A China está a ponto de destronar o Japão como segunda economia mundial. O fato demonstra ascensão contínua ao longo dos últimos anos e também a necessidade de reorientar o crescimento chinês para depender menos das exportações.
Além de país mais populoso do planeta, a China tem os títulos de maior exportador, principal mercado automobilístico e primeiro produtor siderúrgico mundial.
Em 2009, o PIB (Produto Interno Bruto, soma das riquezas da nação) chinês encostou no do Japão - dez vezes menos povoado e, portanto, dez vezes mais rico por habitante-, com R$ 8,8096 trilhões (US$ 4,980 trilhões) contra R$ 8,8574 (US$ 5,007 trilhões).
O Japão deve divulgar na segunda-feira (16) o total do PIB para o primeiro semestre de 2010. No entanto, o vice-presidente do banco central chinês, Yu Gang declarou recentemente que a China já está convencida de que sua cifra será superior à japonesa.
- A China já é a segunda economia mundial.
De qualquer maneira, alguns analistas acreditam que a China pode se enganar. A recente valorização do iene (moeda japonesa) em relação ao dólar pode permitir ao Japão conservar seu segundo lugar, atrás dos Estados Unidos.
Takahide Kiuchi, da Nomura Securities, acredita em um PIB japonês de R$ 4,6825 trilhões (US$ 2,65 trilhões) para o período de janeiro a junho, contra R$ 4,4756 trilhões (US$ 2,53 trilhões) para o PIB chinês publicado em julho.
No entanto, a chegada da China à segunda posição parece inevitável, apesar de pairar dúvidas sobre a qualidade de seu crescimento, enfatiza Arthur Kroeber, diretor de gabinete da consultoria Dragonomics, com sede em Pequim . Segundo Kroeber, os dirigentes políticos chineses devem romper com a mentalidade que privilegia o crescimento a qualquer preço, um pensamento que "ainda está muito presente em sua burocracia".

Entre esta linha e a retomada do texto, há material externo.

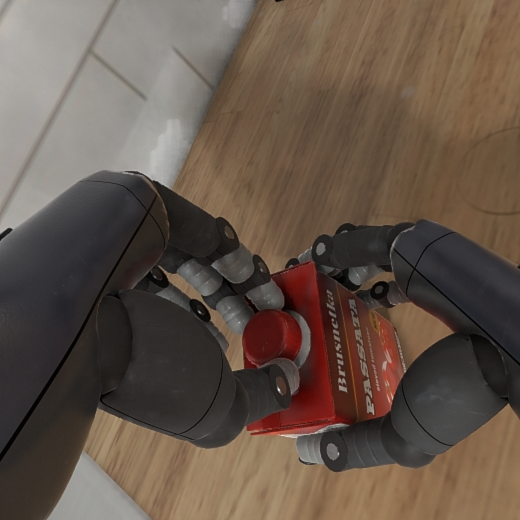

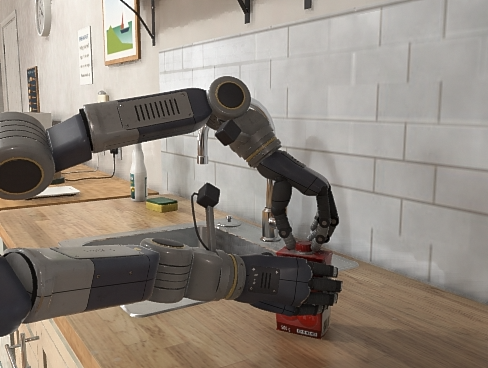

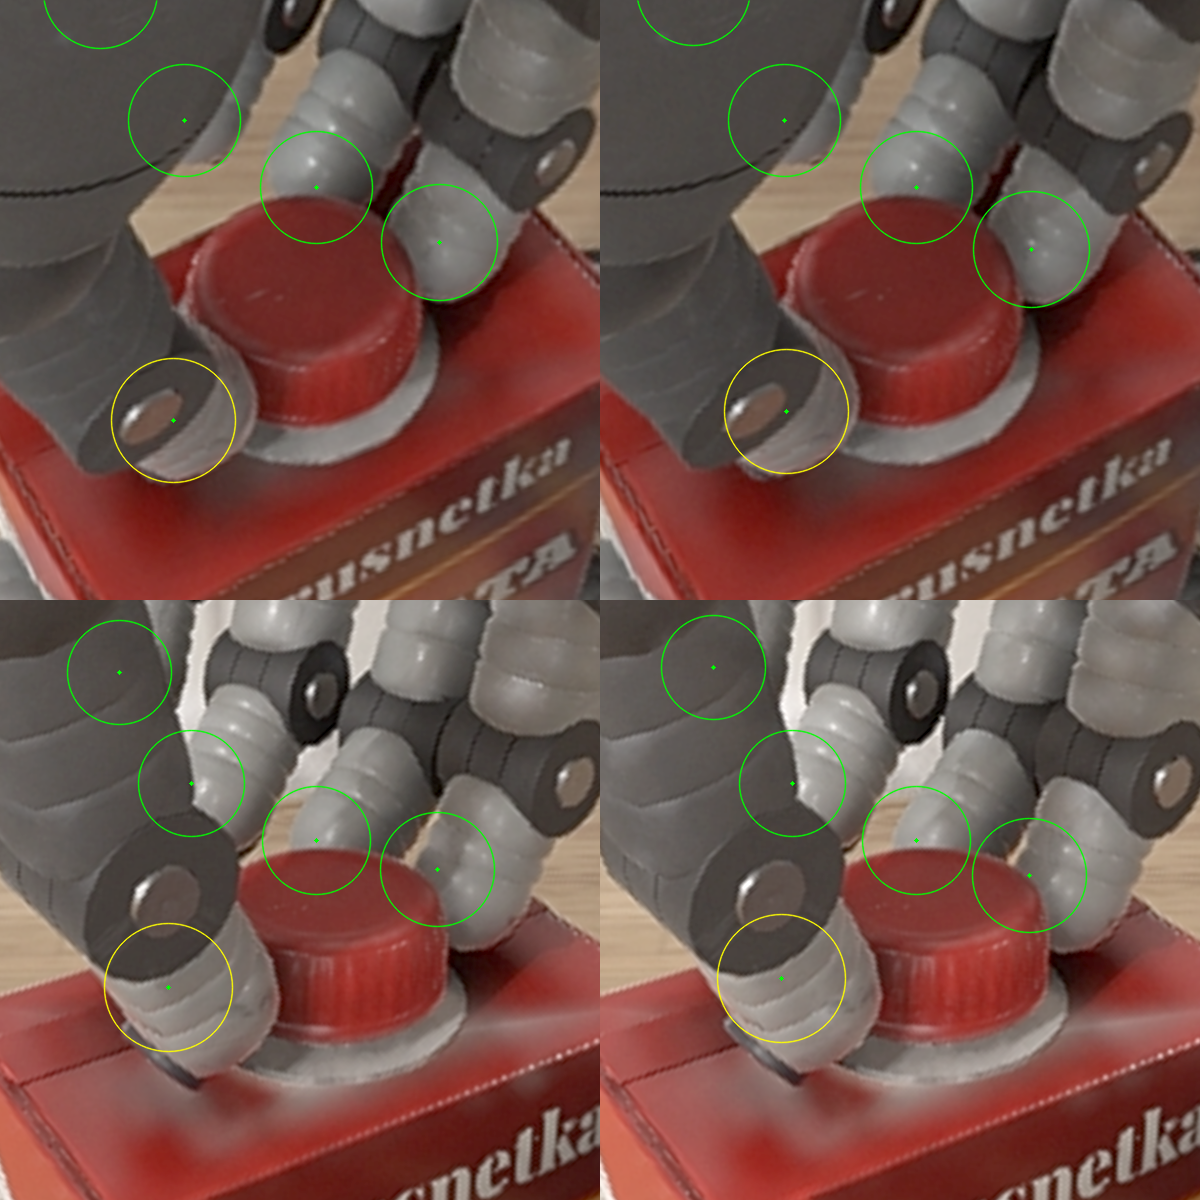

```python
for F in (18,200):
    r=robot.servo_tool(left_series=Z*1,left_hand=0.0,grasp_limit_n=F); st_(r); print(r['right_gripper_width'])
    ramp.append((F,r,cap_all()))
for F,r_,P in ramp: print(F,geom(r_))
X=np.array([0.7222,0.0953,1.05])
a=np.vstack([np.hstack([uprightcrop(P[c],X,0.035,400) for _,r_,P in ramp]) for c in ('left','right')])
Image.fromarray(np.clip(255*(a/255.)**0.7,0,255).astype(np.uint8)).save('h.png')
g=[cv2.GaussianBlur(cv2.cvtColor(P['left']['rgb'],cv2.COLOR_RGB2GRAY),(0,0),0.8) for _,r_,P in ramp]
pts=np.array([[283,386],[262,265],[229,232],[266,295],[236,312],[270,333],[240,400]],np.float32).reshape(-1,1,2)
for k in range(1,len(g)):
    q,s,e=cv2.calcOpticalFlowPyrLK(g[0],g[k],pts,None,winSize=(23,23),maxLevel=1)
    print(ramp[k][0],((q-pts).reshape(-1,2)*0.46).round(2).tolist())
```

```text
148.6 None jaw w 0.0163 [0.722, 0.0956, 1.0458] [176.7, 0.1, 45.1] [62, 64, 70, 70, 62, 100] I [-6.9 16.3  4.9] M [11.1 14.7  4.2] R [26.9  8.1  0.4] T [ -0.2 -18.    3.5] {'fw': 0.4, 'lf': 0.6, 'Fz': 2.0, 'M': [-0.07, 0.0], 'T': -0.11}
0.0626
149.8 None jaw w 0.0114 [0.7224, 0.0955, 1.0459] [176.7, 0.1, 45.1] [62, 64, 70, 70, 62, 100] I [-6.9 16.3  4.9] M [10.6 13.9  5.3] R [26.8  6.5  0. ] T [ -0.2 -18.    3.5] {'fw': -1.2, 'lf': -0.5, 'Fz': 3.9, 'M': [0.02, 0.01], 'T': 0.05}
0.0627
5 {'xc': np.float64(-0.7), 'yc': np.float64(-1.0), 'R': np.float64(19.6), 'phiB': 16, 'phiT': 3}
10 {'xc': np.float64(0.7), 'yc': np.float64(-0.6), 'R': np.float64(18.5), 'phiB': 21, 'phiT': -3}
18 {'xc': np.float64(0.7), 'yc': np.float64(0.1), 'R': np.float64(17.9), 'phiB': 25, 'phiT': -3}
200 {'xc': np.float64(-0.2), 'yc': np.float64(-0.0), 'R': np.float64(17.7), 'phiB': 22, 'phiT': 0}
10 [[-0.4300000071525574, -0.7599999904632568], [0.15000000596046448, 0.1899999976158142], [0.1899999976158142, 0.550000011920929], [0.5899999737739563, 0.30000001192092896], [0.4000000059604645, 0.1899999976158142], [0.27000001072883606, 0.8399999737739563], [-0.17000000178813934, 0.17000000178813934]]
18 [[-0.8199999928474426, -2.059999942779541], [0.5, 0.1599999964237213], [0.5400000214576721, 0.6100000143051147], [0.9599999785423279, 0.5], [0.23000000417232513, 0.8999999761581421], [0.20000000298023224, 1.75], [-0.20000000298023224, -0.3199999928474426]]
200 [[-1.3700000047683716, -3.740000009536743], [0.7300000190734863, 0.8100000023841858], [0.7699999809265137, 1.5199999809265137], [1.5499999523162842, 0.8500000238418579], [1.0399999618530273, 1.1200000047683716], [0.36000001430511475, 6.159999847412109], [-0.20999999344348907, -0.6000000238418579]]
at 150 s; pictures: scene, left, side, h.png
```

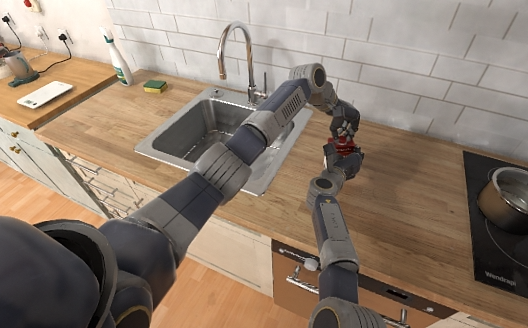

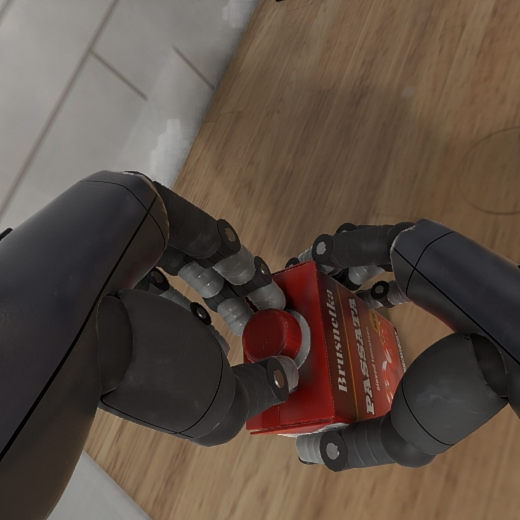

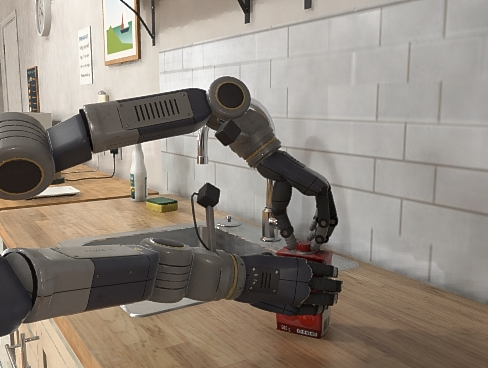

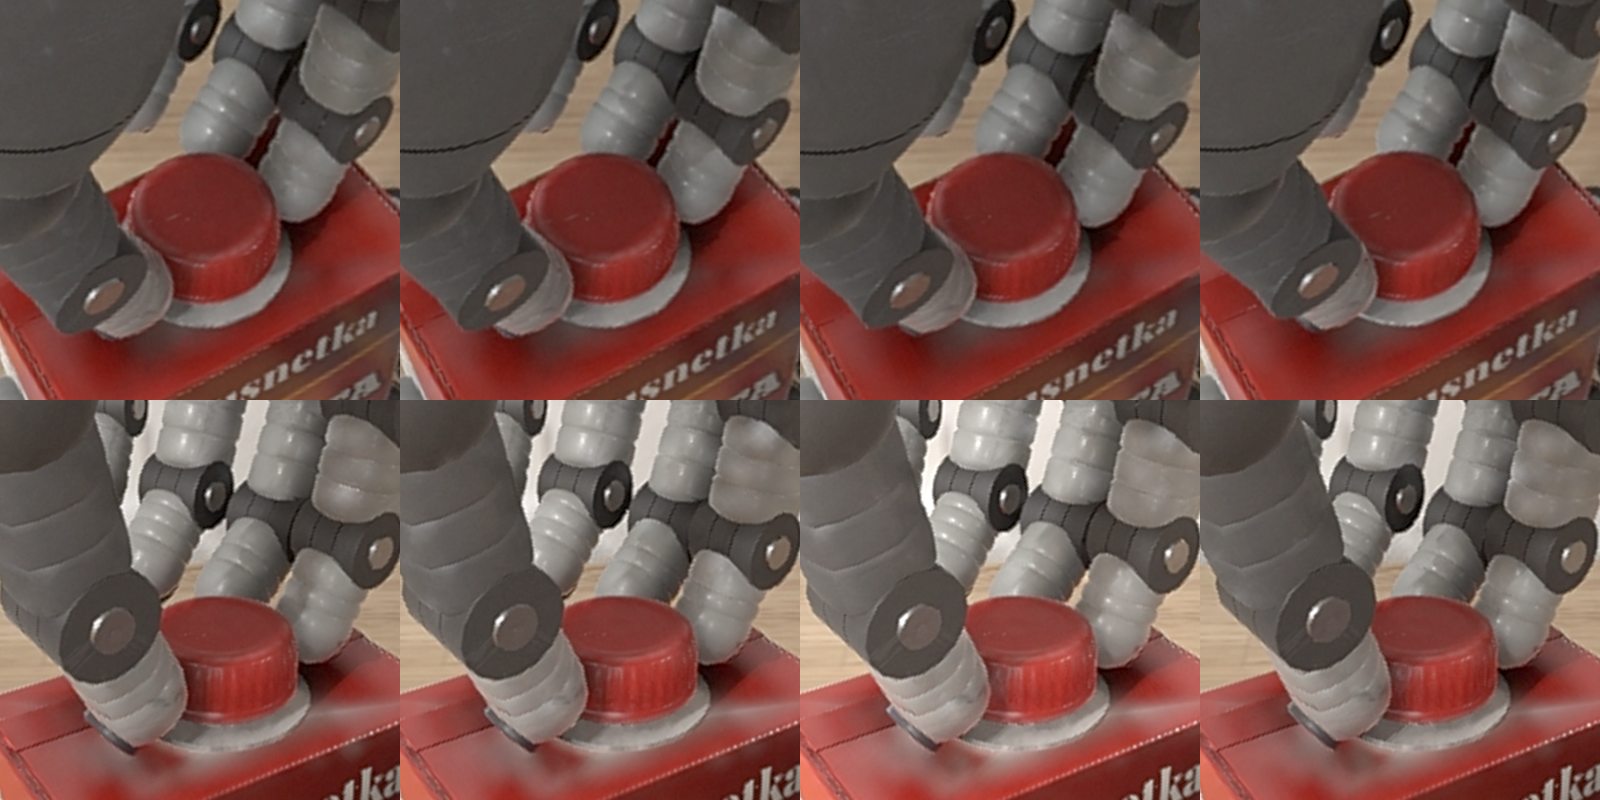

- Insistir numa taxa de crescimento elevada pode introduzir mais distorções na economia. Na realidade, devemos nos concentrar nos meios de melhorar a qualidade do crescimento.
De acordo com Patrick Chovanec, professor da Escola de Economia e Gestão da Universidade de Tsinghua em Pequim, o "país se encontra em uma encruzilhada".
- A China se acha diante a mesma problemática que o Japão nos anos 1980: adaptar-se ou persistir no caminho de uma economia empurrada pelas exportações.
Desde o lançamento da política de reforma e abertura no final dos anos 70 por parte de Deng Xiaoping (líder político entre 1978 e 1992 e criador do socialismo de mercado, regime vigente no país atualmente), a China superou a Grã-Bretanha, a França e a Alemanha em termos de PIB.
Mas esse crescimento excepcional também teve como efeito colateral o aumento das desigualdades entre uma classe média urbana, que tem agora moradia e automóveis, e centenas de milhões de pobres, alguns dos quais vivem com menos de R$ 0,88 (US$ 0,50) por dia.